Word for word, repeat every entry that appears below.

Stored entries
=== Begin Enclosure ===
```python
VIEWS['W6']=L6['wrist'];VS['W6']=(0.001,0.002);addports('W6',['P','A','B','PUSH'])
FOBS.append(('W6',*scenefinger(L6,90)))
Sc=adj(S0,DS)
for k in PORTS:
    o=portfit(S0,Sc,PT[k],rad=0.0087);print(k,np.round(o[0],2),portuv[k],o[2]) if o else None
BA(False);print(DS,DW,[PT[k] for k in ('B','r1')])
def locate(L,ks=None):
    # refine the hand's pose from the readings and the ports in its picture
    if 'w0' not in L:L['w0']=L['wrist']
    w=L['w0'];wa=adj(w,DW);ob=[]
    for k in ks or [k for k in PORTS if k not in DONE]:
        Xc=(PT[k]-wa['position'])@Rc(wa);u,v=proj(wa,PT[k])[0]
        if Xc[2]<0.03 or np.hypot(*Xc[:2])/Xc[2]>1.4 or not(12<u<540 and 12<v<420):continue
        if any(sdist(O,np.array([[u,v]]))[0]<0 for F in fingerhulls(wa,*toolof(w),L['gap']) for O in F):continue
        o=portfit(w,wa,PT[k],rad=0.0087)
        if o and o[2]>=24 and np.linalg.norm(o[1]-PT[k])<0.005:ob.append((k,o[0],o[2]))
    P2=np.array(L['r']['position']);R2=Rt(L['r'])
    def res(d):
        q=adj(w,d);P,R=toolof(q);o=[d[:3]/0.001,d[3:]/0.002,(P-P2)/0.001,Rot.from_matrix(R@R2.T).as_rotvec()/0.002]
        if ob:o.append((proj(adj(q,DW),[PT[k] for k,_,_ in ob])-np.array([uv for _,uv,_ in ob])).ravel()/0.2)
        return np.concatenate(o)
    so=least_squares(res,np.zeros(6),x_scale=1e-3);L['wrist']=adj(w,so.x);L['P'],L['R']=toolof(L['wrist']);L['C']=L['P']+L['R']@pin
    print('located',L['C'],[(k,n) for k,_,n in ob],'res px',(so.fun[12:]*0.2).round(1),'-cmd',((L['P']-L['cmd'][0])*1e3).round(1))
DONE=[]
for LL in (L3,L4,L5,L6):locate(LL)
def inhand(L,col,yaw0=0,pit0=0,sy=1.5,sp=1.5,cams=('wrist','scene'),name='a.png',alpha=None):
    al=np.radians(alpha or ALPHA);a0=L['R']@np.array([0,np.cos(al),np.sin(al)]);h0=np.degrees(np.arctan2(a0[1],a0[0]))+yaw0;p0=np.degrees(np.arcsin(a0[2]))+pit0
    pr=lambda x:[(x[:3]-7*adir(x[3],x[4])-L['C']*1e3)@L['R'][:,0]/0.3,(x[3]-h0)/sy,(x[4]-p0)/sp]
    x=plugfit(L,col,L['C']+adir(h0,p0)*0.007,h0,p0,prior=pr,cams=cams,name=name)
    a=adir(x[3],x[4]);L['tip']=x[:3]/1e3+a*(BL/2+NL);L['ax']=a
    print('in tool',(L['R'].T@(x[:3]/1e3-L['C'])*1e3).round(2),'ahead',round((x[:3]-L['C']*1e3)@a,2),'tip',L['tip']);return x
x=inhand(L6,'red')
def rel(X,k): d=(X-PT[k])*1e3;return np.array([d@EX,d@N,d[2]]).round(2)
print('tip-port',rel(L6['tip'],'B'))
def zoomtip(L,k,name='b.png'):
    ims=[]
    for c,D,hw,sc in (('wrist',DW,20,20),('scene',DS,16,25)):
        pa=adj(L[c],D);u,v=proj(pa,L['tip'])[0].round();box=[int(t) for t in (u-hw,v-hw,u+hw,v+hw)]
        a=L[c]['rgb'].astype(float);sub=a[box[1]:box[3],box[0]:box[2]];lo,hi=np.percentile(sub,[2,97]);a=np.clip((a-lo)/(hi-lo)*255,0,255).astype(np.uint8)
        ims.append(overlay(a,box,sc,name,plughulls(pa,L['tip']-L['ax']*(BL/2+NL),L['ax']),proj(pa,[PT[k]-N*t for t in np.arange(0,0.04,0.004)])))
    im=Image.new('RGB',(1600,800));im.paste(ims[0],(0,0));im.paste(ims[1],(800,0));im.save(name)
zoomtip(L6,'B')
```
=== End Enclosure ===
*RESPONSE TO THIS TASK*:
```python
VIEWS['W6']=L6['wrist'];VS['W6']=(0.001,0.002);addports('W6',['P','A','B','PUSH'])
FOBS.append(('W6',*scenefinger(L6,90)))
Sc=adj(S0,DS)
for k in PORTS:
    o=portfit(S0,Sc,PT[k],rad=0.0087);print(k,np.round(o[0],2),portuv[k],o[2]) if o else None
BA(False);print(DS,DW,[PT[k] for k in ('B','r1')])
def locate(L,ks=None):
    # refine the hand's pose from the readings and the ports in its picture
    if 'w0' not in L:L['w0']=L['wrist']
    w=L['w0'];wa=adj(w,DW);ob=[]
    for k in ks or [k for k in PORTS if k not in DONE]:
        Xc=(PT[k]-wa['position'])@Rc(wa);u,v=proj(wa,PT[k])[0]
        if Xc[2]<0.03 or np.hypot(*Xc[:2])/Xc[2]>1.4 or not(12<u<540 and 12<v<420):continue
        if any(sdist(O,np.array([[u,v]]))[0]<0 for F in fingerhulls(wa,*toolof(w),L['gap']) for O in F):continue
        o=portfit(w,wa,PT[k],rad=0.0087)
        if o and o[2]>=24 and np.linalg.norm(o[1]-PT[k])<0.005:ob.append((k,o[0],o[2]))
    P2=np.array(L['r']['position']);R2=Rt(L['r'])
    def res(d):
        q=adj(w,d);P,R=toolof(q);o=[d[:3]/0.001,d[3:]/0.002,(P-P2)/0.001,Rot.from_matrix(R@R2.T).as_rotvec()/0.002]
        if ob:o.append((proj(adj(q,DW),[PT[k] for k,_,_ in ob])-np.array([uv for _,uv,_ in ob])).ravel()/0.2)
        return np.concatenate(o)
    so=least_squares(res,np.zeros(6),x_scale=1e-3);L['wrist']=adj(w,so.x);L['P'],L['R']=toolof(L['wrist']);L['C']=L['P']+L['R']@pin
    print('located',L['C'],[(k,n) for k,_,n in ob],'res px',(so.fun[12:]*0.2).round(1),'-cmd',((L['P']-L['cmd'][0])*1e3).round(1))
DONE=[]
for LL in (L3,L4,L5,L6):locate(LL)
def inhand(L,col,yaw0=0,pit0=0,sy=1.5,sp=1.5,cams=('wrist','scene'),name='a.png',alpha=None):
    al=np.radians(alpha or ALPHA);a0=L['R']@np.array([0,np.cos(al),np.sin(al)]);h0=np.degrees(np.arctan2(a0[1],a0[0]))+yaw0;p0=np.degrees(np.arcsin(a0[2]))+pit0
    pr=lambda x:[(x[:3]-7*adir(x[3],x[4])-L['C']*1e3)@L['R'][:,0]/0.3,(x[3]-h0)/sy,(x[4]-p0)/sp]
    x=plugfit(L,col,L['C']+adir(h0,p0)*0.007,h0,p0,prior=pr,cams=cams,name=name)
    a=adir(x[3],x[4]);L['tip']=x[:3]/1e3+a*(BL/2+NL);L['ax']=a
    print('in tool',(L['R'].T@(x[:3]/1e3-L['C'])*1e3).round(2),'ahead',round((x[:3]-L['C']*1e3)@a,2),'tip',L['tip']);return x
x=inhand(L6,'red')
def rel(X,k): d=(X-PT[k])*1e3;return np.array([d@EX,d@N,d[2]]).round(2)
print('tip-port',rel(L6['tip'],'B'))
def zoomtip(L,k,name='b.png'):
    ims=[]
    for c,D,hw,sc in (('wrist',DW,20,20),('scene',DS,16,25)):
        pa=adj(L[c],D);u,v=proj(pa,L['tip'])[0].round();box=[int(t) for t in (u-hw,v-hw,u+hw,v+hw)]
        a=L[c]['rgb'].astype(float);sub=a[box[1]:box[3],box[0]:box[2]];lo,hi=np.percentile(sub,[2,97]);a=np.clip((a-lo)/(hi-lo)*255,0,255).astype(np.uint8)
        ims.append(overlay(a,box,sc,name,plughulls(pa,L['tip']-L['ax']*(BL/2+NL),L['ax']),proj(pa,[PT[k]-N*t for t in np.arange(0,0.04,0.004)])))
    im=Image.new('RGB',(1600,800));im.paste(ims[0],(0,0));im.paste(ims[1],(800,0));im.save(name)
zoomtip(L6,'B')
```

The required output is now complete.